A set of classical or quantum states is equivalent to another one if there exists a pair of classical or quantum channels mapping either set to the other one. For dichotomies (pairs of states) this is closely connected to (classical or quantum) R\'enyi divergences (RD) and the data-processing inequality: If a RD remains unchanged when a channel is applied to the dichotomy, then there is a recovery channel mapping the image back to the initial dichotomy. Here, we prove for classical dichotomies that equality of the RDs alone is already sufficient for the existence of a channel in any of the two directions and discuss some applications. We conjecture that equality of the minimal quantum RDs is sufficient in the quantum case and prove it for special cases. We also show that neither the Petz quantum nor the maximal quantum RDs are sufficient. As a side-result of our techniques we obtain an infinite list of inequalities fulfilled by the classical, the Petz quantum, and the maximal quantum RDs. These inequalities are not true for the minimal quantum RDs.

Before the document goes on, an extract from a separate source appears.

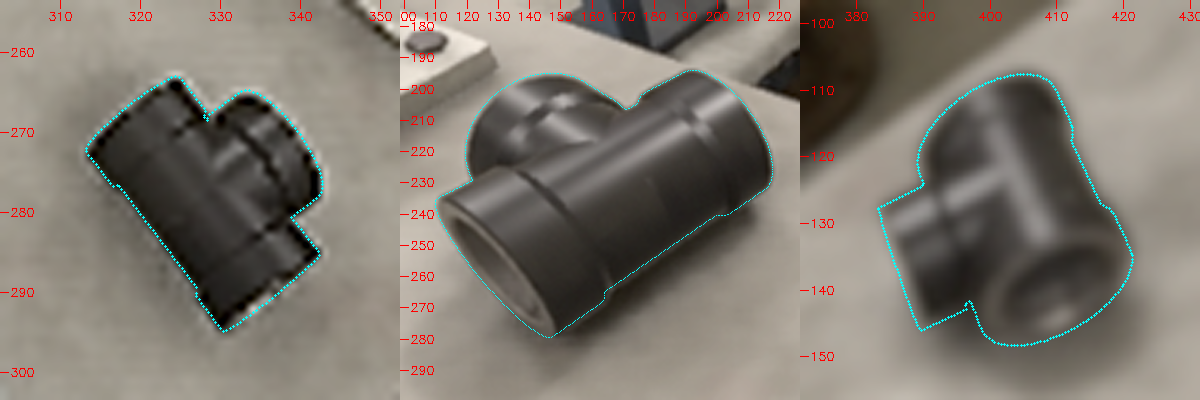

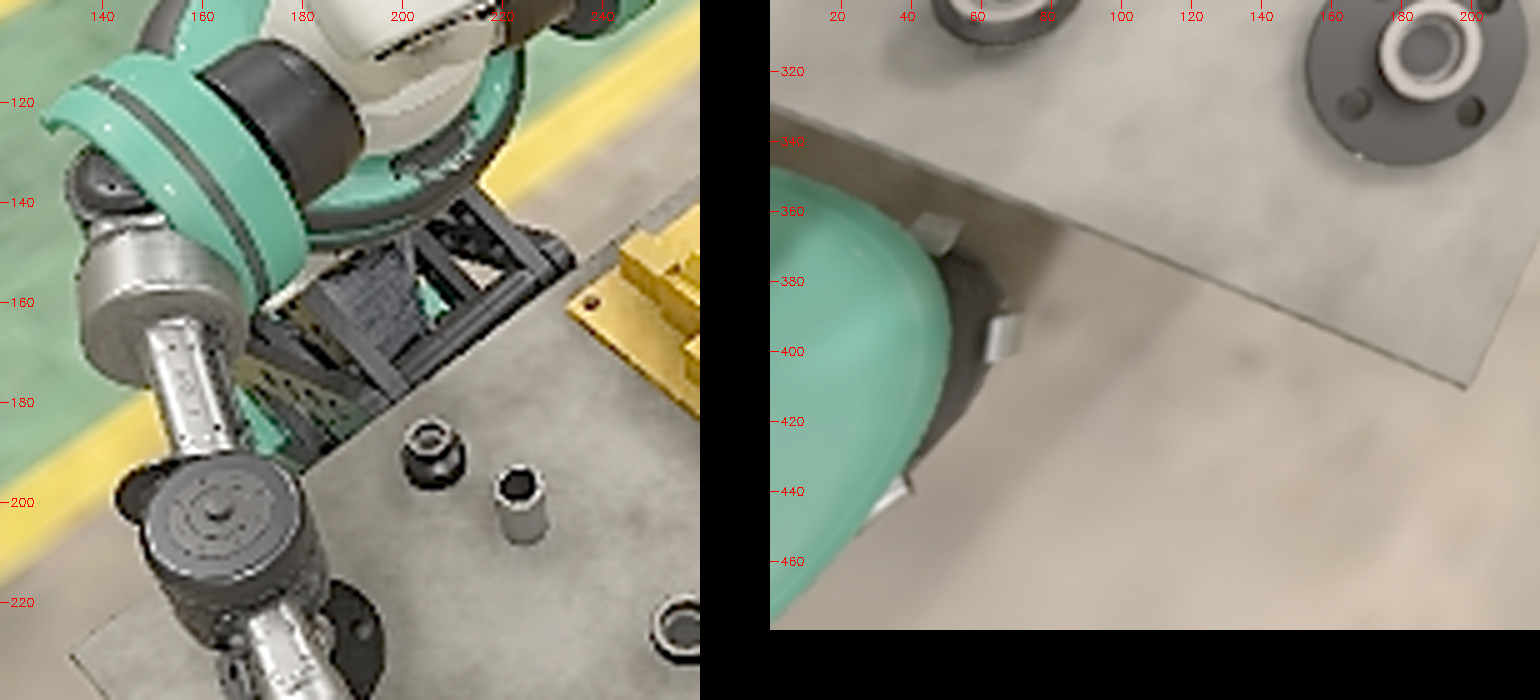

翻译：一组经典或量子态与另一组等价，当且仅当存在一对经典或量子通道能将其中一组映射为另一组。对于二分态（状态对），这一性质与（经典或量子）Rényi散度（RD）及数据处理不等式密切相关：若施加通道于二分态后RD保持不变，则存在一个恢复通道将像映射回初始二分态。本文证明：对于经典二分态，仅需RD相等即可保证任一方向通道的存在性，并讨论若干应用。我们推测在量子情形下，最小量子RD相等即具有充分性，并在特例中予以证明。同时证明Petz量子RD与最大量子RD均不具备充分性。作为技术方法的副产品，我们获得了经典、Petz量子及最大量子RD所满足的无限不等式序列，而最小量子RD不满足这些不等式。